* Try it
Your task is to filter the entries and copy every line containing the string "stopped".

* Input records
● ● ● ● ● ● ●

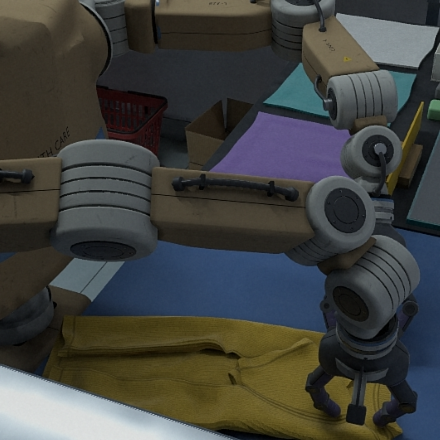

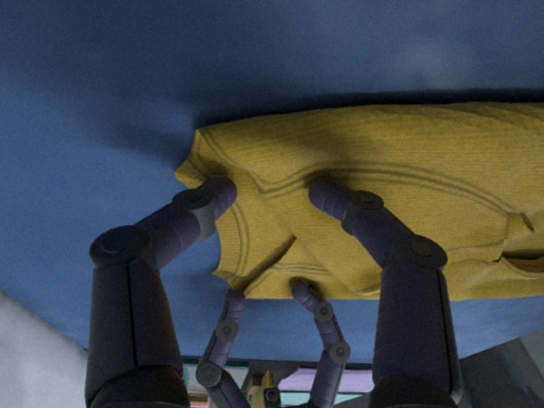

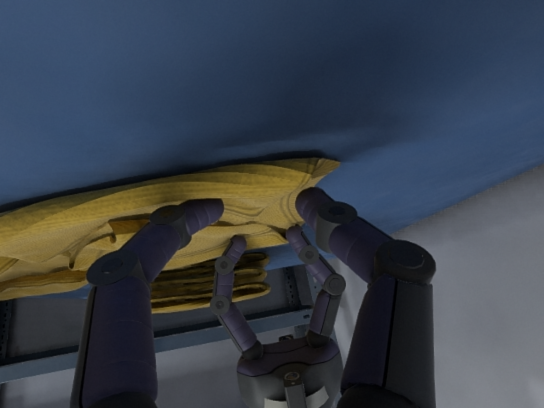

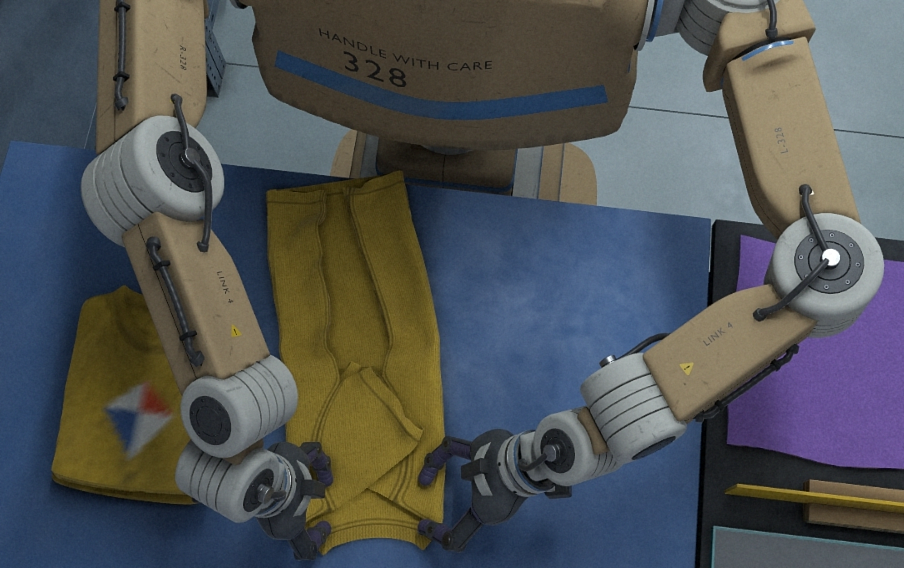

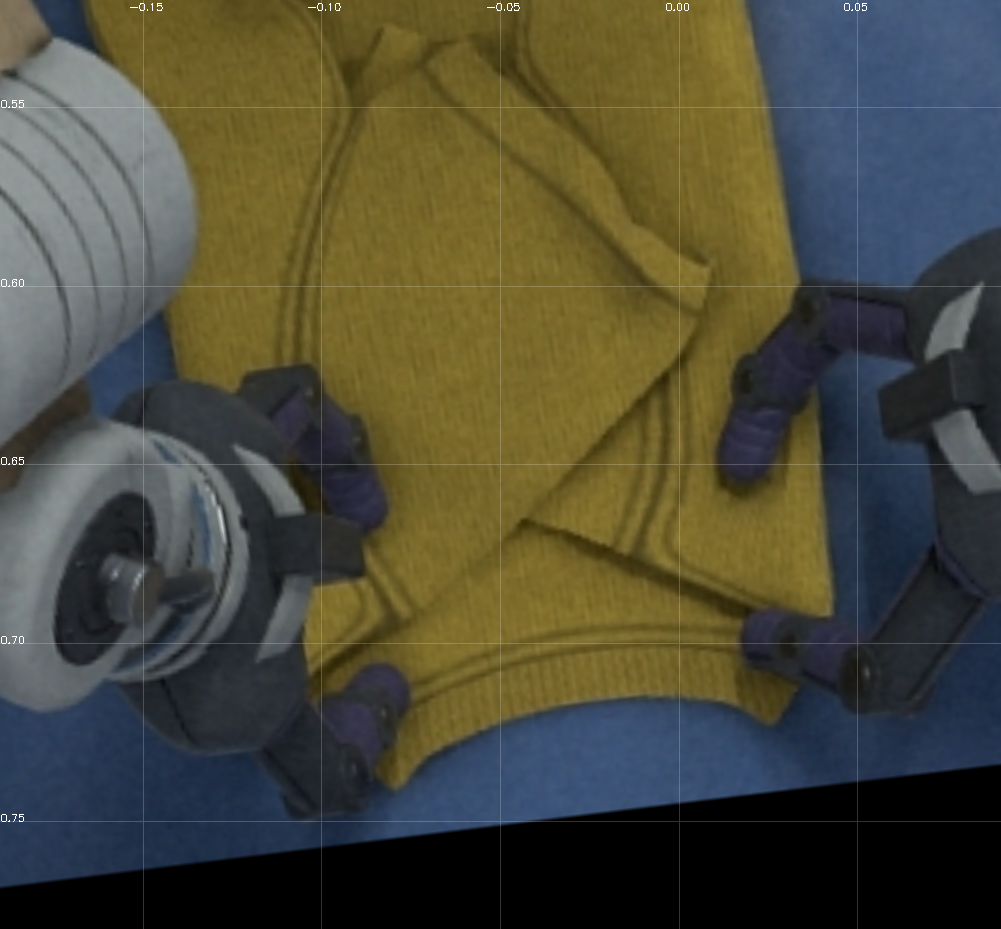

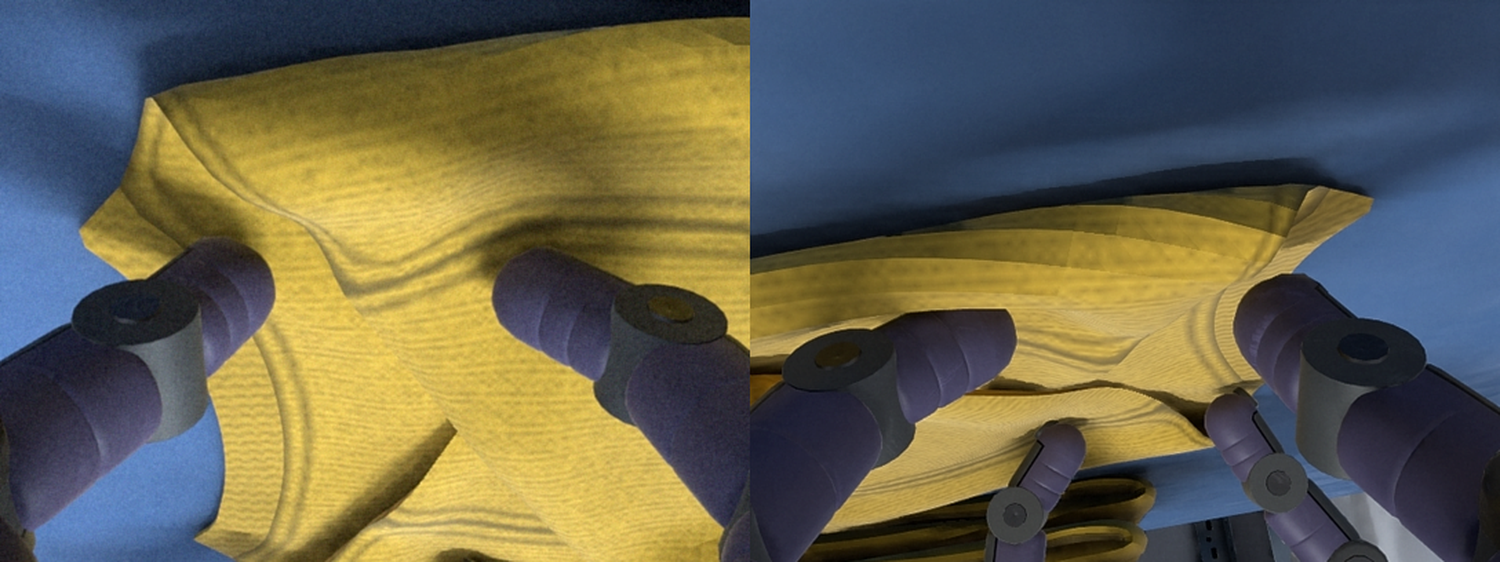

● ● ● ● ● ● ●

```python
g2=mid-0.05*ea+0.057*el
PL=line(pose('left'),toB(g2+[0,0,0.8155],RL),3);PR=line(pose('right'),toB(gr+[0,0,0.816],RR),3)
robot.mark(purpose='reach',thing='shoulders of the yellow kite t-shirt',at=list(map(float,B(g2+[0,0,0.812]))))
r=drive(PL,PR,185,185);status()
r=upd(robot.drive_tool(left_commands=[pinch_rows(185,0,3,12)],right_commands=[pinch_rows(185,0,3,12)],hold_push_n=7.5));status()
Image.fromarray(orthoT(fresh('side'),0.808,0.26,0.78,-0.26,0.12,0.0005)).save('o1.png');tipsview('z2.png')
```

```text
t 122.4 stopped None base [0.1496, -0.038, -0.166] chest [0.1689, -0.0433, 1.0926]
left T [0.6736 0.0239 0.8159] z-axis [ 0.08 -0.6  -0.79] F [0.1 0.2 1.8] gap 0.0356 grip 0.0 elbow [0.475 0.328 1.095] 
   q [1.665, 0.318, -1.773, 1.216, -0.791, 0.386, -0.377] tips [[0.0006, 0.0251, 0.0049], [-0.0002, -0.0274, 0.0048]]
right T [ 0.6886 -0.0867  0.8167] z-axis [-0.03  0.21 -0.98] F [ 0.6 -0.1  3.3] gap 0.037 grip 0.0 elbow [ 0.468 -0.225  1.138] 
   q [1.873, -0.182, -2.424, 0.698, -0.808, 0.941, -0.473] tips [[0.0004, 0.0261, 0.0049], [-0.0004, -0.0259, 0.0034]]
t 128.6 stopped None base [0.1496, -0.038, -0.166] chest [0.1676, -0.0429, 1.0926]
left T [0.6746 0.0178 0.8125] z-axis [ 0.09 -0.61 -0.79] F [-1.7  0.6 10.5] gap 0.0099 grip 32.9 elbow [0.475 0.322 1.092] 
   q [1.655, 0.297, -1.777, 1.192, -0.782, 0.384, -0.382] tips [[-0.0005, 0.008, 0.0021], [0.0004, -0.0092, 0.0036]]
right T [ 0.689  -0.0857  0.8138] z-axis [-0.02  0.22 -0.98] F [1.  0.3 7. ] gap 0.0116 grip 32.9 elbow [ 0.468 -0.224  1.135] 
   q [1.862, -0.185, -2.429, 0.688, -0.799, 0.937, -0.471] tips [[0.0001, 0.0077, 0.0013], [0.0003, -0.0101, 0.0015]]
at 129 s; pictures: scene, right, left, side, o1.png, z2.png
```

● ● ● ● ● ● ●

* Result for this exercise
t 122.4 stopped None base [0.1496, -0.038, -0.166] chest [0.1689, -0.0433, 1.0926]
t 128.6 stopped None base [0.1496, -0.038, -0.166] chest [0.1676, -0.0429, 1.0926]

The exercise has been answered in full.